Jumia Technologies AG, Africa’s leading e-commerce platform, has announced plans to shut down operations in South Africa (where it operates as Zando) and Tunisia by the end of 2024. The decision is part of a strategic move to optimize resources and focus on higher-growth markets like Nigeria.
Shifting Focus to Stronger Markets
According to Jumia, South Africa and Tunisia contributed minimally to the company’s overall performance. In 2023 and the first half of 2024, these markets accounted for only 3.5% and 2.7% of total orders, and 4.5% and 3.0% of gross merchandise value (GMV), respectively.
A Tough Call
Jumia’s CEO, Francis Dufay, acknowledged that the decision to exit these markets was difficult but necessary. He emphasized that focusing on stronger markets would enhance operational efficiency and accelerate growth.
“After careful analysis, we determined that exiting South Africa and Tunisia was essential to prioritize our more promising markets. Competitive and macroeconomic challenges in these countries limited their growth potential,” said Dufay.
Despite the challenging decision, Dufay expressed gratitude to Jumia’s employees, suppliers, and partners in South Africa and Tunisia for their efforts in serving customers.
Refocusing on Nine Key Markets
With the exits, Jumia will concentrate on its remaining nine markets: Nigeria, Algeria, Egypt, Ghana, Ivory Coast, Kenya, Morocco, Senegal, and Uganda.
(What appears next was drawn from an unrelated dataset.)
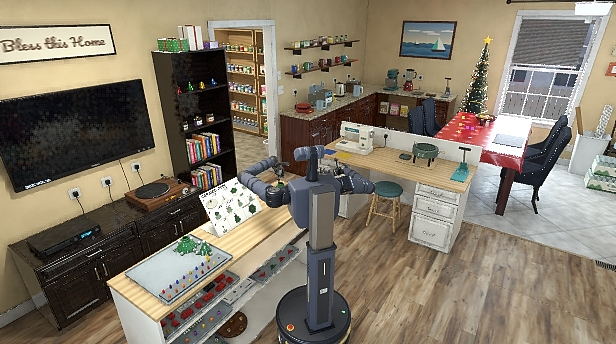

Jumia’s efforts to streamline its operations are part of a broader strategy to move toward profitability. The company posted a 64% decline in operating losses in 2023, reducing its loss to $73 million. Dufay expressed confidence in Jumia’s ability to continue improving cash utilization and achieving topline growth in 2024.
Past Strategic Shifts
In previous efforts to cut losses, Jumia slashed its workforce by 20% in Q4 2022, resulting in 900 job cuts. Additionally, the company discontinued its unprofitable Jumia Food business, underscoring its commitment to sustainable growth strategies.